28. The method of claim 27, wherein the first portion and the second portion of the thread is of the same thread height.

29. The method of claim 27, wherein the shaft further comprises a transition region, a root diameter of the transition region transitions from the first root diameter to the second root diameter.

30. The method of claim 24, wherein the shaft comprises a driving head at the trailing end, the driving head configured to receive a driver that applies a torque to rotatably drive the cannulated intramedullary implant into the intramedullary canal.

31. The method of claim 24, wherein the shaft comprises at least one cutting structure extending through part of the first portion of the thread and at least another cutting structure extending through part of the second portion of the thread.

32. A intramedullary implant configured to be implanted within an intramedullary canal of a metacarpal for fixation of a fracture:

a headless shaft having a trailing end and a leading end, wherein the shaft comprises:

a driving recess at the trailing end and configured to receive a driver;

a first portion closer to the trailing end, the first portion comprising a first thread and a first root diameter which tapers to a smaller second root diameter; and

a second portion closer to the leading end, the second portion comprising a second thread and the smaller second root diameter,

wherein the first thread and the second thread have the same pitch, the first and second threads each comprising a cutting flute extending through a portion of the first and second threads respectively, and

wherein the shaft is cannulated throughout a length of the shaft.

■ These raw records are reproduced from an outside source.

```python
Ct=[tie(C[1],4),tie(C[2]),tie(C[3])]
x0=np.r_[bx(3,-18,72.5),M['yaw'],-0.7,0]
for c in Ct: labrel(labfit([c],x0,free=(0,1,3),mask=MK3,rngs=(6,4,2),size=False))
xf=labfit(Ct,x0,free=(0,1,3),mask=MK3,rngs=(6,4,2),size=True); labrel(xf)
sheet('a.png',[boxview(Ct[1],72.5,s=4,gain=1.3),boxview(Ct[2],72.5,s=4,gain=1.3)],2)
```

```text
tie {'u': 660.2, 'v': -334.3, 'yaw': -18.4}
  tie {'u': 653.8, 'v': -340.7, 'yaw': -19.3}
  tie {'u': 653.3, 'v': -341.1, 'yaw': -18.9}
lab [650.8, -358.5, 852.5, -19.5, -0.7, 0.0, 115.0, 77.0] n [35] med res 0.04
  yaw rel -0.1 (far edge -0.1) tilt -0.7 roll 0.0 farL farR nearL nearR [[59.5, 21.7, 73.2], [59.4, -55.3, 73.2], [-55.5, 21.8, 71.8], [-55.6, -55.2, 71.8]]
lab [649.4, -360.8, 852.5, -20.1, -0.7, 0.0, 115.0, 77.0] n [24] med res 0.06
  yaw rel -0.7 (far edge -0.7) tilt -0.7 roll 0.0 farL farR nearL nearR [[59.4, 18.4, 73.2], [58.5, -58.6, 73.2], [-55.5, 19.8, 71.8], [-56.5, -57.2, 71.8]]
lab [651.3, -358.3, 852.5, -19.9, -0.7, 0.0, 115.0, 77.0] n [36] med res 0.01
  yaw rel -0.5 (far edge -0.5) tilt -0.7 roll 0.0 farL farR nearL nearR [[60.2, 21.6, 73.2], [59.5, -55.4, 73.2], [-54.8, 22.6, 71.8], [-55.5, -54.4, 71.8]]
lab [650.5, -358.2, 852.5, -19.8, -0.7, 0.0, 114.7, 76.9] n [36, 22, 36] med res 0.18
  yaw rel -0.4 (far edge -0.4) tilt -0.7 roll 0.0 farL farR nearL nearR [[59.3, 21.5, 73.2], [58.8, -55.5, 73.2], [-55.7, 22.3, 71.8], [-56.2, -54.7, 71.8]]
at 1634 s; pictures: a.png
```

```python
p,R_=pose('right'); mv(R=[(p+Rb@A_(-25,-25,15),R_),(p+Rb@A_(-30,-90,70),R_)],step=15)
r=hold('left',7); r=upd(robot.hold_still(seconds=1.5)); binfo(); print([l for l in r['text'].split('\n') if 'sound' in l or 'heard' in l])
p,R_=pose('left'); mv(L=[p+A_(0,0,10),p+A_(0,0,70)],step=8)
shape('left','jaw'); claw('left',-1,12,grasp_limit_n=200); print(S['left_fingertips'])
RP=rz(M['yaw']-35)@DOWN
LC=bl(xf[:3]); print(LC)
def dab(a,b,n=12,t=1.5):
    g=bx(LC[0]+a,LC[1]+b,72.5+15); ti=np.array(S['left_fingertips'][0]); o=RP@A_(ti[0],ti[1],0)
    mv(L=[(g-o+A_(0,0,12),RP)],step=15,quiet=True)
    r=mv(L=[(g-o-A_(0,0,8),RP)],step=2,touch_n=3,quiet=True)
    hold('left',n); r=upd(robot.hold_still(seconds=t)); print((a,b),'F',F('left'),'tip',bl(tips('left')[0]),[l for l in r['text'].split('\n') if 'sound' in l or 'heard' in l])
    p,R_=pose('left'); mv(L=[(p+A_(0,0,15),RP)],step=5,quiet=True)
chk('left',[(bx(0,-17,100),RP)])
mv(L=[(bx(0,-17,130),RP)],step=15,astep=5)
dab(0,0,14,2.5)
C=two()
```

33. The implant of claim 32, wherein the driving recess is shaped to receive a flat screwdriver, a Phillips screwdriver, a hex head, or an Allen wrench.

34. The implant of claim 32, wherein the first portion has a major diameter so that the first thread is configured to engage a larger distal portion of the metacarpal.

35. The implant of claim 34, wherein the second portion has a major diameter so that the second thread is configured to engage a narrower proximal or mid portion of the metacarpal.

36. The implant of claim 32, wherein the shaft has a wall thickness so that the implant is strong enough to be rotatably driven into bone material of the metacarpal by a torque without being deformed.

37. A method of implanting a cannulated intramedullary implant within an intramedullary canal of a metacarpal for fixation of a fracture, the method comprising:

inserting a guidewire into the intramedullary canal of the metacarpal;

rotatably driving the cannulated intramedullary implant into the intramedullary canal guided by the guidewire, the implant comprising a headless shaft having a trailing end and a leading end, the shaft comprising a thread of a constant pitch, wherein a first portion of the shaft closer to the trailing end has a greater outer diameter and a second portion of the shaft closer to the leading end has a smaller outer diameter, and wherein threads on the first portion engage bone material in a larger distal portion of the metacarpal and threads on the second portion engage bone material in a narrower proximal or mid portion of the metacarpal such that the cannulated intramedullary implant is anchored in the metacarpal; and

removing the guidewire.

38. The method of claim 37, wherein the cannulated intramedullary implant is inserted with the leading end entering the opening on the intramedullary canal first.

39. The method of claim 37, wherein the threads on the first portion engages the metacarpal head.

40. The method of claim 37, wherein the shaft has a wall thickness so that the implant is strong enough to be rotatably driven into the metacarpal by a torque without being deformed.

41. The method of claim 37, wherein the threads on the first portion and the threads on the second portion are of the same thread height.

42. The method of claim 37, wherein rotatably driving the cannulated intramedullary implant is performed using a driving head, the implant comprising a driving head at the trailing end configured to receive the driving head.

43. The method of claim 42, wherein the driving head is a flat screwdriver, a Phillips screwdriver, a hex head, or an Allen wrench.